Hemencecik güvenip Uğur’a terk ediyor evi Yılmaz bey. Mümtaz bey ertesi gün gelecek. Bir de taksici var, İhsan. Sıklıkla çağırılan bir taksici. Kendisinden beklenmeyen bir yakınlıkla Uğur’la muhabbete giriyor.
Zamanla Mümtaz bey, Uğur ve İhsan’dan oluşan üçlü bir dostluk ortaya çıkıyor. Uğur arada bir karaladığı metinleri Mümtaz beye okutuyor. O metinlerde Uğur’un düşleri ve zaman zaman bu düşlerin gerçeğe sıçrayışı var.

Güvenilmez bir anlatıcı olan Uğur'u pek anlayamıyoruz. Anlattıkları kesin olmuş mu bilemiyoruz. Geçmişinden pek bahsetmiyor, karabasan denmeyi hak eden düşlerinde ölmesi gerektiği vurgulanıyor. Uğur, Bülent adında bir arkadaşının ölümüne sebep olduğuna inanıyor. Bülent, Uğur’a bir sebepten kırılıp gitmiş ülkeden, orada kanser olmuş. Bu düşlerin verdikleri dışında nasıl bir kişiliği var ancak diyaloglardan anlıyoruz.

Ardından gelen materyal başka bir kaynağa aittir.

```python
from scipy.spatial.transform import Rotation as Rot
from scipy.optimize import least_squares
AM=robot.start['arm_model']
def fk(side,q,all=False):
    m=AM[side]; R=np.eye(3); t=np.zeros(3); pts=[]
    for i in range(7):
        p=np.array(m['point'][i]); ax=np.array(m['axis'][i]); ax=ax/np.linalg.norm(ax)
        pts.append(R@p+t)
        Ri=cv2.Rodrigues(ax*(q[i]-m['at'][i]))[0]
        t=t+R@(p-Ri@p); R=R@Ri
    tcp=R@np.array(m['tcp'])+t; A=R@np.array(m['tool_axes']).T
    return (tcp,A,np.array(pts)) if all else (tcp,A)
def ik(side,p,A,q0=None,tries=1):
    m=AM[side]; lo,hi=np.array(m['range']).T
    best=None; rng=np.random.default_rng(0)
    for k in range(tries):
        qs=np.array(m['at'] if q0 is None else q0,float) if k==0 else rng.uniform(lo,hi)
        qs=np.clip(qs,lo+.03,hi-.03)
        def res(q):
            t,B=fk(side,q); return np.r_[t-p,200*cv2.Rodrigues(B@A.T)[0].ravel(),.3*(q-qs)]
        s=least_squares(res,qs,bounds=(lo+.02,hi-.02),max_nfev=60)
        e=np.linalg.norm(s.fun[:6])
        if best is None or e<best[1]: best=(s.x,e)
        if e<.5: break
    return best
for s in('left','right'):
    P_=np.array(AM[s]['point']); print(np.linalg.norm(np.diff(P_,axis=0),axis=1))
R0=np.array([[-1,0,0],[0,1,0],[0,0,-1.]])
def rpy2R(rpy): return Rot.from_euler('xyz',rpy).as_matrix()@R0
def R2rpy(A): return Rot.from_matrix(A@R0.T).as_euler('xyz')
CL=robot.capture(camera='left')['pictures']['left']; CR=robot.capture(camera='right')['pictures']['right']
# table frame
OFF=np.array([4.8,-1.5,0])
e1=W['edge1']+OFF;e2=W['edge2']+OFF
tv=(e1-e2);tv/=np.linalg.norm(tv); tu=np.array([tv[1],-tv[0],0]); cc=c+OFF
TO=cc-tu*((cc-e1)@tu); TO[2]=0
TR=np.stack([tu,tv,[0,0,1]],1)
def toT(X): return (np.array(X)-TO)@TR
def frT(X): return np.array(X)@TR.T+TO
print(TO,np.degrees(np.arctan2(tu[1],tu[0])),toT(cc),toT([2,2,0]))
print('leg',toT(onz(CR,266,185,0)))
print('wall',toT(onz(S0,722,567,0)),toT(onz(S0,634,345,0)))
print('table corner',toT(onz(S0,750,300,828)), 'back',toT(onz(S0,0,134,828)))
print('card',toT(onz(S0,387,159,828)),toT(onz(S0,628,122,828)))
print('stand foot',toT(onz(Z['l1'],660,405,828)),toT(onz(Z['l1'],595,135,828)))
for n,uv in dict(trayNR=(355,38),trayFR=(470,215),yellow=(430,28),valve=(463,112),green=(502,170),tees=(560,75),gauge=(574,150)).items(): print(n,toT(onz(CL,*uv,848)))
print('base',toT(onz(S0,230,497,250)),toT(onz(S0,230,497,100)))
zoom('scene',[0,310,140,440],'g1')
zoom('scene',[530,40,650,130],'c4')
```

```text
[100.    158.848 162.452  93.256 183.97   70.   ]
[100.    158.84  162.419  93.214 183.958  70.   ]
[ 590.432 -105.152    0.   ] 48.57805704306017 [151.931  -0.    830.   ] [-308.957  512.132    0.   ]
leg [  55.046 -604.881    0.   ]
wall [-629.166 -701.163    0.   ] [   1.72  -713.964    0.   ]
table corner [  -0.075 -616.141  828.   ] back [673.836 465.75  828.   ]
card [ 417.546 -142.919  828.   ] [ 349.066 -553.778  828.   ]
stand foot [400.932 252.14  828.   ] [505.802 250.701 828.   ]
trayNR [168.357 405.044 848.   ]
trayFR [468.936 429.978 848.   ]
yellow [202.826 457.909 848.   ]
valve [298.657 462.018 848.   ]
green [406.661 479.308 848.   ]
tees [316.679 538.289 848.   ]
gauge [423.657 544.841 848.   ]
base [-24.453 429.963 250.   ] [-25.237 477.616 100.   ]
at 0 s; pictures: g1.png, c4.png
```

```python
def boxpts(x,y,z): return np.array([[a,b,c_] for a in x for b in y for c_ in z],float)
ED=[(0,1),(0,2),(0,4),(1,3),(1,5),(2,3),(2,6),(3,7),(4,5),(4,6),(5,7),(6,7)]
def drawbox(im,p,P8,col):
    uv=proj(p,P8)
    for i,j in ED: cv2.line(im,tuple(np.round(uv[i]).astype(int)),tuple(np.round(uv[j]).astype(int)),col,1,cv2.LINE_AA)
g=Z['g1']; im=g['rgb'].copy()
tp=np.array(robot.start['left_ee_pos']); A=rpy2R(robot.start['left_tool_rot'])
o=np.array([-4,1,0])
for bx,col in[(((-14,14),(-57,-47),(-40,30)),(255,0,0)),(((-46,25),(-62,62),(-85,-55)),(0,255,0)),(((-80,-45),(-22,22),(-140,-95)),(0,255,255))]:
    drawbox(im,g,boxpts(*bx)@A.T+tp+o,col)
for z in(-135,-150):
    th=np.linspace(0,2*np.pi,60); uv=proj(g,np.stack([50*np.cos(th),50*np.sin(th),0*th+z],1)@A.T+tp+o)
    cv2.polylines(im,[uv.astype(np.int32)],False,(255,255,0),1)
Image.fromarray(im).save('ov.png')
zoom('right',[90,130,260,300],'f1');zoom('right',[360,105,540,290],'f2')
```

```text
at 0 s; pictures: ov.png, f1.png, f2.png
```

Aynı belirsizlik hem Mümtaz bey hem de İhsan için var. Hepsi de hem okuyucuyu hem birbirlerini şaşırtan sözler söylüyorlar.

Kitabın geneline sirayet eden bir belirsizlik hali var. Bir yandan üç adamın arasındaki gerilimsiz ilişki bizi rahatlatırken diğer yandan sohbetlerinde ortaya çıkan ölüm, intihar gibi konular tedirginlik yaratıyor.
Tüm bunların yanında Yılmaz beyin gizemli tavırları da var. Eve gelişiyle birlikte üçlünün huzuru bozuluyor. Tavırlarından üçü de anlam çıkaramıyor.

Bu kadar belirsizliğe rağmen kitap kendini büyük bir hızla okutuyor. Gizemin peşinden nefes nefese gidiyorsunuz. Bilge Karasu’nun söyleyişi farklı, kelime seçimleri alışıldık değil ama bunlar hızı kesmiyor.

Hızla takip edilen gizemin ötesinde yazar var olmaya, ölmeye, yazmaya, kurguya, oyunlara dair çıkarımlar sunuyor. Kendi adıma bunların hepsini yakaladığımı sanmıyorum;  ama bu benim hikâyeden ve dilden keyif almamı engellemedi.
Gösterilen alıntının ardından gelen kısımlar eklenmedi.